We thank patients and their families in our institution for authorizing the study of their medical records in pursuit of scientific knowledge.

The research was conducted ethically in accordance with the World Medical Association Declaration of Helsinki. This study protocol was reviewed and approved by Comité Ético Científico de la Facultad de Medicina, Clínica Alemana Universidad del Desarrollo ID N°36, Approval No. 2010-11, written informed consent was obtained and signed by every participant patient or their parent/legal guardian as local regulatory law requests.

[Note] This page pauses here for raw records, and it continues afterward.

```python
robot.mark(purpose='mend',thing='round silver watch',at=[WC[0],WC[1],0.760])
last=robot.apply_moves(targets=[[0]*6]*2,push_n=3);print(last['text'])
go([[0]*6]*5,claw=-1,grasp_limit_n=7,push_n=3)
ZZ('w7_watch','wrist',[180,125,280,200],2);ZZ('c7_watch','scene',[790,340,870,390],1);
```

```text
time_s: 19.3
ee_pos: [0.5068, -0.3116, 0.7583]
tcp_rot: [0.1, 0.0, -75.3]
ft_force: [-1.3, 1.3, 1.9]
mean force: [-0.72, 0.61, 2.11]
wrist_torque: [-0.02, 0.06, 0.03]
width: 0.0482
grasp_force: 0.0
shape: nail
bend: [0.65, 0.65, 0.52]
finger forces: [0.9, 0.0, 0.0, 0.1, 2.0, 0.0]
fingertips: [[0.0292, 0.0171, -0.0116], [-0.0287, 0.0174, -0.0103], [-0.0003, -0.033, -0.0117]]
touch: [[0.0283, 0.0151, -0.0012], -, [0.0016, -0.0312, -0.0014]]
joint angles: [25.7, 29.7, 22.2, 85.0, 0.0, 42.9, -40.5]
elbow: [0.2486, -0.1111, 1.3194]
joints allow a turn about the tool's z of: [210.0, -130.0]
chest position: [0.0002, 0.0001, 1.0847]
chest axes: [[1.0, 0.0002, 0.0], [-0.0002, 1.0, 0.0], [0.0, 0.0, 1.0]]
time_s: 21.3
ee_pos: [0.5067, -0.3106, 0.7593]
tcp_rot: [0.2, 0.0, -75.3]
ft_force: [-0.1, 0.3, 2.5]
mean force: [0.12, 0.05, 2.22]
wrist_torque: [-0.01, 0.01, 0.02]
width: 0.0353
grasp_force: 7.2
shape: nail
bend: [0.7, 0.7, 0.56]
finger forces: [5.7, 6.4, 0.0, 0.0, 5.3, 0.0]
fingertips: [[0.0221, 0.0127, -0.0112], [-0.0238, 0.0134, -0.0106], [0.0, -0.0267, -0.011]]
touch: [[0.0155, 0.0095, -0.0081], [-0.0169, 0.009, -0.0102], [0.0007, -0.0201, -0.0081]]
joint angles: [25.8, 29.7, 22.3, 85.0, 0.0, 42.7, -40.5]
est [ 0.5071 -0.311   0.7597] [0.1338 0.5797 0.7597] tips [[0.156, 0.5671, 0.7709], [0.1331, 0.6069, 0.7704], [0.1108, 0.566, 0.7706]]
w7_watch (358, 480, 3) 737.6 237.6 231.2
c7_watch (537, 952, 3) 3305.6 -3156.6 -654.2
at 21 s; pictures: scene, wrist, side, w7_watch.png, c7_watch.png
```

Matias Guzman reports lectures supported by Boehringer Ingelheim. Gabriel Cavada has no conflicts of interest to declare. Alejandro M Brunser reports lectures supported by Boehringer Ingelheim. Veronica V. Olavarria reports receiving research grant from Boehringer Ingelheim and Clínica Alemana de Santiago during the conduct of the study. Pablo M. Lavados reports research support from Clínica Alemana and Boehringer Ingelheim, research grants from The George Institute and Clínica Alemana de Santiago during the conduct of the study; unrestricted research grants from Boehringer Ingelheim; personal fees from AstraZeneca and a Chilean Government research grant for the ÑANDU project outside the submitted work.

The RECCA cohort has been funded by unconditional research grants from Clínica Alemana de Santiago, Lundbeck Chile, and Boehringer Ingelheim. The sponsors had no role in the study design, data collection, data analysis, data interpretation, or writing of the report.

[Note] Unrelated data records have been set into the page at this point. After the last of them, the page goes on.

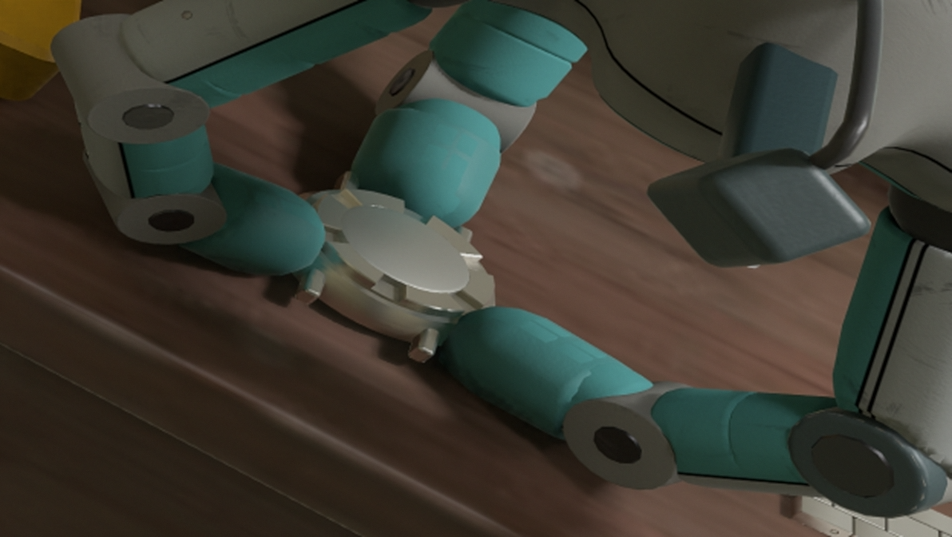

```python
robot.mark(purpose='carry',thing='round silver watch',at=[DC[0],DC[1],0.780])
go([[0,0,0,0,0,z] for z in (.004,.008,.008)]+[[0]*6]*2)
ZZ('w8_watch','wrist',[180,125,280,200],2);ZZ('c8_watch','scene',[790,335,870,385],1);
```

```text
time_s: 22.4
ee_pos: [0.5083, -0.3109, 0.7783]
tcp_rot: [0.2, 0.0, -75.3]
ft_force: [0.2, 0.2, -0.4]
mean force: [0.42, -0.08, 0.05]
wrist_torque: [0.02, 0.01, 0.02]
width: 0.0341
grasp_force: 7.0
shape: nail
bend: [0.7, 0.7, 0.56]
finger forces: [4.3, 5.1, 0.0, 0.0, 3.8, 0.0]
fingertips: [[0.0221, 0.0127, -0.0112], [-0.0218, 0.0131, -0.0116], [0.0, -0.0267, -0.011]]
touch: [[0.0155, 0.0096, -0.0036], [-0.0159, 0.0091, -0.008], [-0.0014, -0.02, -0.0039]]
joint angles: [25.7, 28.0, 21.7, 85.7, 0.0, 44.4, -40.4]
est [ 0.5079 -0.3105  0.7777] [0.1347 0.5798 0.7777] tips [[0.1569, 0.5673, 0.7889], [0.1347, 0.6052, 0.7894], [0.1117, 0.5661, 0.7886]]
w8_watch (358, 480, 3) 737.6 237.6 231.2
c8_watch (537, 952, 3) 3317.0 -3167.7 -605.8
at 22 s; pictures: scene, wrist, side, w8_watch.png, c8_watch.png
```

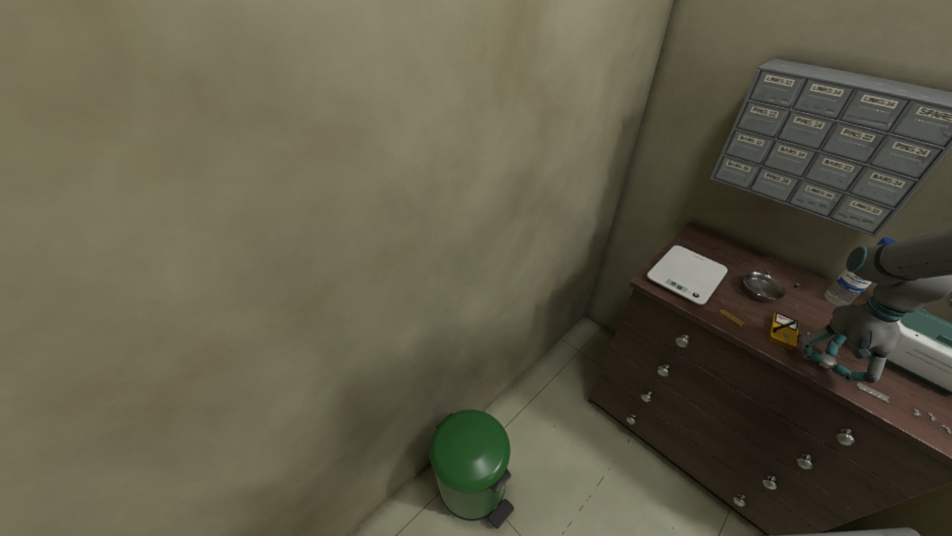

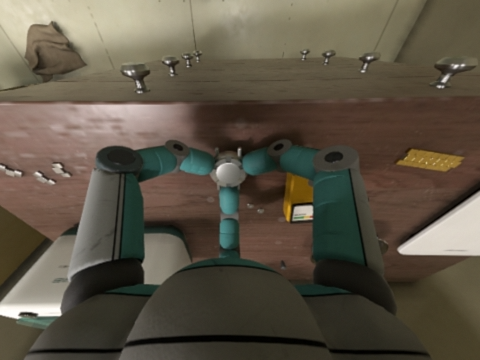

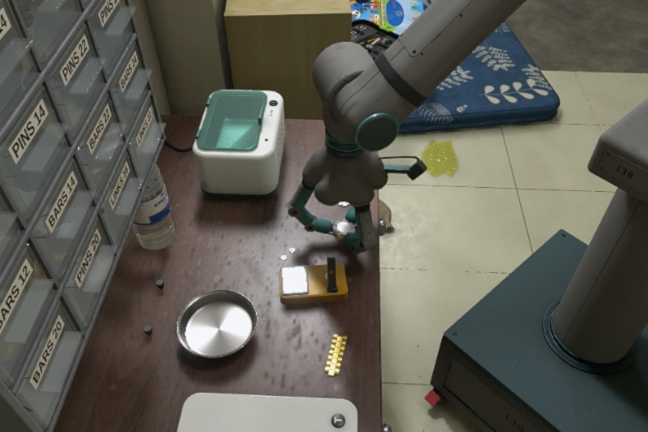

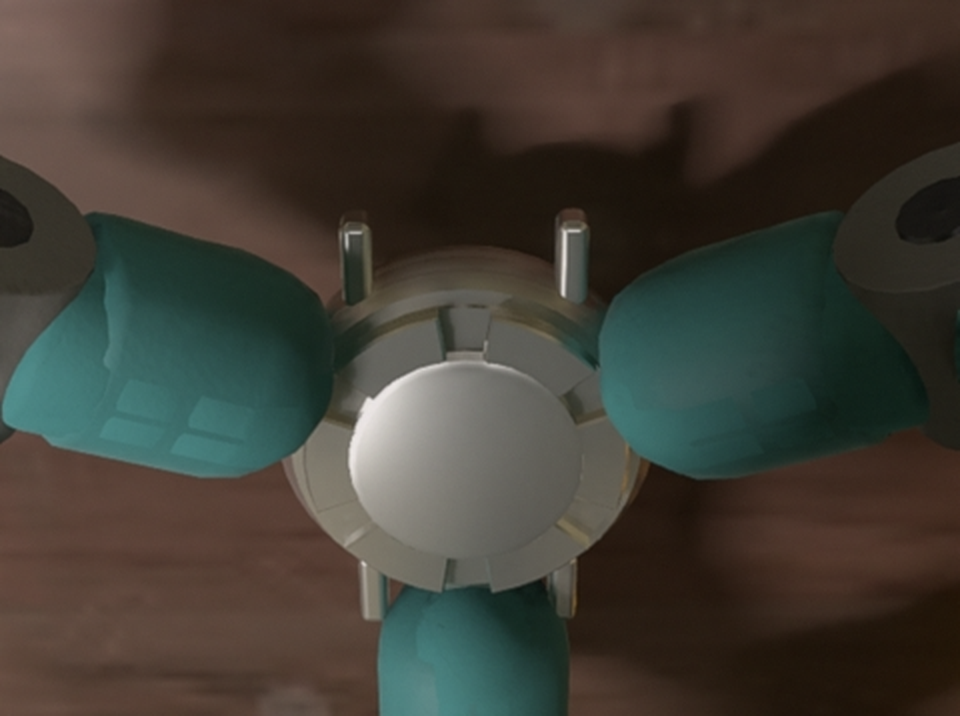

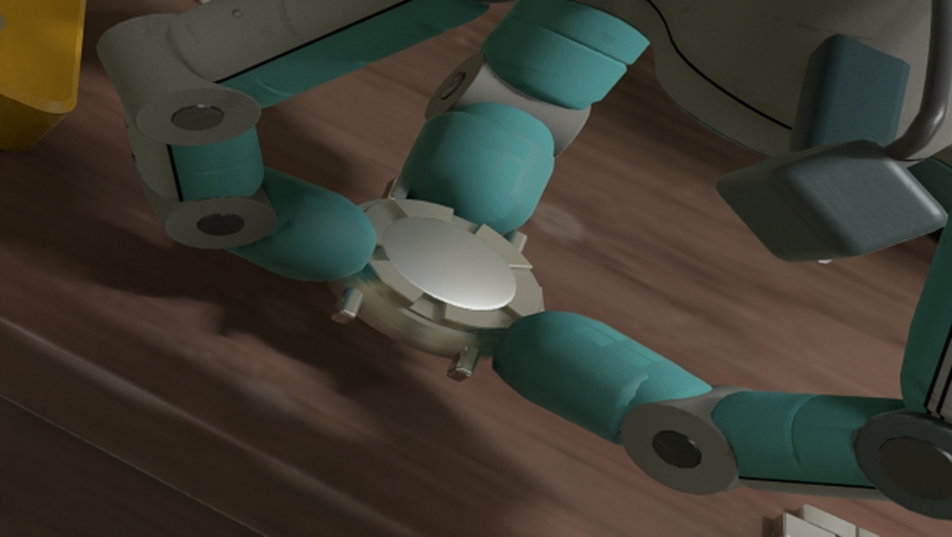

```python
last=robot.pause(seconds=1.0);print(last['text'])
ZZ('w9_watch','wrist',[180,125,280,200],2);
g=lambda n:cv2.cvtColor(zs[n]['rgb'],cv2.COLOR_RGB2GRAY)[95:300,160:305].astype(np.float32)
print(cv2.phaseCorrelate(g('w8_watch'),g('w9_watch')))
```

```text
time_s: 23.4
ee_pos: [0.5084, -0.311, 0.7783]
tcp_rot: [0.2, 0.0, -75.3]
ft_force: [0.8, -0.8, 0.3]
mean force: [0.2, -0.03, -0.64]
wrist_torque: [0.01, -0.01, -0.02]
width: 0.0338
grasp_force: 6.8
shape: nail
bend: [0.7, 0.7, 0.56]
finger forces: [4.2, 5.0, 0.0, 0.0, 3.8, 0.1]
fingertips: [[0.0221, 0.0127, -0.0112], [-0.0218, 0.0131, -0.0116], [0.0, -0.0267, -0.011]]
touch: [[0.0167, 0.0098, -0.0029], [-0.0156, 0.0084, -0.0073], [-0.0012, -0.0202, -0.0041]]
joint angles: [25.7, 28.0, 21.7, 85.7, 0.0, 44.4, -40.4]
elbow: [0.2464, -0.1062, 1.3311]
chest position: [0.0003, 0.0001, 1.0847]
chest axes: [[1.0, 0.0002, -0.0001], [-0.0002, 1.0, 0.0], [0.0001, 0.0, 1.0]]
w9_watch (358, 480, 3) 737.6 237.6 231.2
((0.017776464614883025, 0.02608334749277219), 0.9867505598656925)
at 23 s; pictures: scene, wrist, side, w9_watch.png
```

M.G., P.M.L., and V.V.O.: contributed to the design, interpretation of the data and drafted the manuscript; M.G. and A.M.B.: contributed to the data collection of the study; M.G., G.C., and P.M.L.: performed the statistical analysis; P.M.L., G.C., A.M.B., and V.V.O.: contributed to interpreting results, reviewing the manuscript and approved the final version of the manuscript. V.V.O. has primary responsibility for final content.

The datasets used and/or analyzed during the current study are not publicly available due to center internal policies but are available from the corresponding author on reasonable request.